To manifest the advantages of this catalytic method, our catalytic system was compared with a few previous catalytic systems, and the comparison list was summarized in Table 3. The results show that our method is comparable or superior to some previous reports and has, short reaction time, high yields, mild reaction condition, uses a recoverable and reusable catalyst, and eliminates the usage of organic solvents that go against green chemistry.
Table 3
Comparison of the efficiencies of Fe3O4@SiO2.DIL with some previous catalytic systems in the synthesis of 1,8-dioxo-decahydroacridines
Entry | Catalyst | Reaction Condition | Time | Yield | Ref |
1 | SMSNP-CA | Reflux in EtOH | 6h | 91 | 52 |
2 | SFexZr | Reflux in CH3CN | 150 min | 80.5 | 53 |
3 | Silica bonded N-propylsulfamic acid | Ethanol/Reflux | 2h | 86 | 54 |
4 | CuBr | CH3CN, 82°C | 18h | 62 | 55 |
5 | CeCl3.7H2O | [bmim]+[BF4]−, 100°C | 3,18h | 88 | 56 |
6 | Fe3O4@SiO2.DIL | Solvent free, 100 °C | 25 min | 96 | This work |
Recyclability and reusability are of important and significant characteristics of a heterogeneous catalyst that should be considered.
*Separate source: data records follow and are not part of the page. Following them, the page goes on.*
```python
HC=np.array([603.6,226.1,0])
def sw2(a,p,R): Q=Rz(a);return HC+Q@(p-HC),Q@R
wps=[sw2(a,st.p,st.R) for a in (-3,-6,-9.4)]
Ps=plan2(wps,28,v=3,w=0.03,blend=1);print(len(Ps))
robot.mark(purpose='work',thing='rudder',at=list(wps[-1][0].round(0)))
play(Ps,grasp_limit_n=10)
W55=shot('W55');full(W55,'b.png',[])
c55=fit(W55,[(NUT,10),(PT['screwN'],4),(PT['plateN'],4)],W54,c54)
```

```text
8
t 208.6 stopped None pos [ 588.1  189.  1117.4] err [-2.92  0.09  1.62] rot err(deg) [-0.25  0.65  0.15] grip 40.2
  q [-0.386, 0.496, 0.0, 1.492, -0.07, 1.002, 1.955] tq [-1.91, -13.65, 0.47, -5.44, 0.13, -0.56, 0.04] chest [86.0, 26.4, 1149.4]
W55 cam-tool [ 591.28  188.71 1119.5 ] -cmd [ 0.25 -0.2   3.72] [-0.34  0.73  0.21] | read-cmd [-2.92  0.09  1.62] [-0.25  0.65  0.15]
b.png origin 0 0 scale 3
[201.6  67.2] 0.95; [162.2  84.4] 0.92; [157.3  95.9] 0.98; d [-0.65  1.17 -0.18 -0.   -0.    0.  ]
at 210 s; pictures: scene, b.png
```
For this aim, the reusability of the catalyst using a model reaction under optimized conditions was assessed. After completion of the reaction, the catalyst was removed by a permanent magnet and washed with EtOH and distilled water, then dried in the oven at 80°C. The recovered catalyst was used in the next run under the same conditions as the first one. As can be seen in Fig. 8, even after the catalyst had been reused five times, a satisfactory yield was obtained. The FE-SEM image of the recovered catalyst after the 5th run (Fig. 9), did not show remarkable changes than the fresh catalyst and the nanoparticles are still approximately spherical.